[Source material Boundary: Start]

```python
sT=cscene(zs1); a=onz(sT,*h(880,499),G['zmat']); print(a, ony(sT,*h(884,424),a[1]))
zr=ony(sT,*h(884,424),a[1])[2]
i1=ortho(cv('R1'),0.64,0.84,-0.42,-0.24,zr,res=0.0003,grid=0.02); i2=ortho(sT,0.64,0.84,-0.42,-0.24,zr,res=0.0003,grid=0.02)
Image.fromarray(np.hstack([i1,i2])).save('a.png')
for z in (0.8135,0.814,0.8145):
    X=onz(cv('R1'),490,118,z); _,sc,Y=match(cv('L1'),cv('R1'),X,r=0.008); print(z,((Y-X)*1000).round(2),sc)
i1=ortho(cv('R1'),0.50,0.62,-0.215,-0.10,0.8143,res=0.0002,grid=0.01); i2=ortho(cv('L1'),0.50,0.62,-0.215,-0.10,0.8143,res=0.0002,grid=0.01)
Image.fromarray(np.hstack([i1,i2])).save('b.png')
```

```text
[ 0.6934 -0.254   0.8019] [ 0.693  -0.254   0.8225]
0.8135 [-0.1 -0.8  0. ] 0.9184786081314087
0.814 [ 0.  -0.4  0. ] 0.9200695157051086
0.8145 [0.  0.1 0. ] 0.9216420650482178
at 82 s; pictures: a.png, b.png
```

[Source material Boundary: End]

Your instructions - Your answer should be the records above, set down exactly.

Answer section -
```python
sT=cscene(zs1); a=onz(sT,*h(880,499),G['zmat']); print(a, ony(sT,*h(884,424),a[1]))
zr=ony(sT,*h(884,424),a[1])[2]
i1=ortho(cv('R1'),0.64,0.84,-0.42,-0.24,zr,res=0.0003,grid=0.02); i2=ortho(sT,0.64,0.84,-0.42,-0.24,zr,res=0.0003,grid=0.02)
Image.fromarray(np.hstack([i1,i2])).save('a.png')
for z in (0.8135,0.814,0.8145):
    X=onz(cv('R1'),490,118,z); _,sc,Y=match(cv('L1'),cv('R1'),X,r=0.008); print(z,((Y-X)*1000).round(2),sc)
i1=ortho(cv('R1'),0.50,0.62,-0.215,-0.10,0.8143,res=0.0002,grid=0.01); i2=ortho(cv('L1'),0.50,0.62,-0.215,-0.10,0.8143,res=0.0002,grid=0.01)
Image.fromarray(np.hstack([i1,i2])).save('b.png')
```

```text
[ 0.6934 -0.254   0.8019] [ 0.693  -0.254   0.8225]
0.8135 [-0.1 -0.8  0. ] 0.9184786081314087
0.814 [ 0.  -0.4  0. ] 0.9200695157051086
0.8145 [0.  0.1 0. ] 0.9216420650482178
at 82 s; pictures: a.png, b.png
```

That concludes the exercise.